Facce sconosciute A Riscone, in America e a Irdning, Burdisso voltandosi a destra e sinistra si sarà chiesto: «E questi chi sono?». Facile: sono quelli che Zeman ha scelto per sostituire Rosi, Kjaer, Heinze e José Angel. Per fare meglio, Ivan Piris, Leandro Castan e Federico Balzaretti dovranno limitarsi al compitino, ma il confronto con lo scorso anno non sta in piedi, ed è da brividi solo a pensarci. Non che la Roma abbia investito poco per rifare la difesa: includendo anche il milione e mezzo già versato per Marquinhos, dalle casse di Trigoria sono già usciti 12 milioni (uno per Piris, 4,5 per Balzaretti e 5 per Castan), che diventerebbero 19 se il baby brasiliano e il paraguaiano venissero riscattati tra un anno. […]

 

Pronti all’esordio Domenica il primo esame, contro un Catania che si presenterà all’Olimpico con tre connazionali di Burdisso (Gomez, Bergessio e Barrientos) nel tridente. Con l’argentino, Castan ha già trovato l’intesa («Ci parliamo molto per dare maggiore sicurezza al reparto»); Balzaretti, invece, sembra a Roma da una vita. Batte la fascia sinistra come un aratro ma, considerando la sua esperienza e una maturità superiore rispetto alla media, dal primo giorno ha iniziato in campo e fuori a dispensare consigli ai più giovani.
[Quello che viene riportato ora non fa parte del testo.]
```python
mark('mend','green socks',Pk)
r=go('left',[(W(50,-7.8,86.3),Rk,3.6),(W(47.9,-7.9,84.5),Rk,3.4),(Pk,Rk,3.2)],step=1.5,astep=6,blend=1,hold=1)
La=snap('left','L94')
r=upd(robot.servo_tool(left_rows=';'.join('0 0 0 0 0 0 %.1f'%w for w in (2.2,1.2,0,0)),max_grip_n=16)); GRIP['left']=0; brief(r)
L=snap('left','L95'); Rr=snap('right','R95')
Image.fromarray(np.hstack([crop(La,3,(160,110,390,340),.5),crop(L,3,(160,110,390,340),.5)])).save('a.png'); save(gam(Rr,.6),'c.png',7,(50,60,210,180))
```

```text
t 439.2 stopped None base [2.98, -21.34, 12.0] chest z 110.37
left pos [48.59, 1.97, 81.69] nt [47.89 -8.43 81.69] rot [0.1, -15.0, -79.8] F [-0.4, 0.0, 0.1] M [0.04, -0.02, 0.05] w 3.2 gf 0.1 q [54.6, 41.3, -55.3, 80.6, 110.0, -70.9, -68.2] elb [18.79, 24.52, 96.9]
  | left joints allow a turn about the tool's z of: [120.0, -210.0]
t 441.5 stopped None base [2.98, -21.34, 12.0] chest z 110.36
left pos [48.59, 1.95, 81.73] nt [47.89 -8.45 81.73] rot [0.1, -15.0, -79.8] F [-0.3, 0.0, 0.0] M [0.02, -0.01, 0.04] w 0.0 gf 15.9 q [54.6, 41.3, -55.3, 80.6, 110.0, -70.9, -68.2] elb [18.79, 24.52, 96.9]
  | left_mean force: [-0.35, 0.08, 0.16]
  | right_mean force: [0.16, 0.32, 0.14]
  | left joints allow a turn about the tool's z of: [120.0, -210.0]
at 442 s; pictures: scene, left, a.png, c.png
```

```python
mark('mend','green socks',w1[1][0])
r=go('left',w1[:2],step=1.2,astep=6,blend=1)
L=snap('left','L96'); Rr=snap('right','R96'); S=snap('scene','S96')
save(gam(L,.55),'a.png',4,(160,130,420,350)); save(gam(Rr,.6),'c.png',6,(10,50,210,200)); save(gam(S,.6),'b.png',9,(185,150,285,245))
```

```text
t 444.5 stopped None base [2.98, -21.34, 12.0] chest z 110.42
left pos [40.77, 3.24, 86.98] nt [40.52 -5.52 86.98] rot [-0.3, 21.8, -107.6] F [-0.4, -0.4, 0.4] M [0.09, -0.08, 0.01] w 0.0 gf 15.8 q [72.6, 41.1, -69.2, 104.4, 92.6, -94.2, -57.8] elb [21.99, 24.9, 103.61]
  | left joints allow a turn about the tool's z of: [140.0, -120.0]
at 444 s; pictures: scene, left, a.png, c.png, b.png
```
Come Ivan Piris, che domenica con l’Aris non avrà spinto come un forsennato, ma in copertura ha chiuso almeno tre volte la diagonale come a Roma non si vedeva da tempo in quel ruolo.

 

Difensore aggiunto Anche il quarto debuttante ha qualcosa a che fare con la difesa, perché Zeman si è innamorato delle qualità di Michael Bradley, non solo con la faccia rivolta alla porta avversaria, ma anche in fase difensiva, quando c’è da coprire le linee di passaggio degli avversari, da «togliere luce» alle idee degli altri. […]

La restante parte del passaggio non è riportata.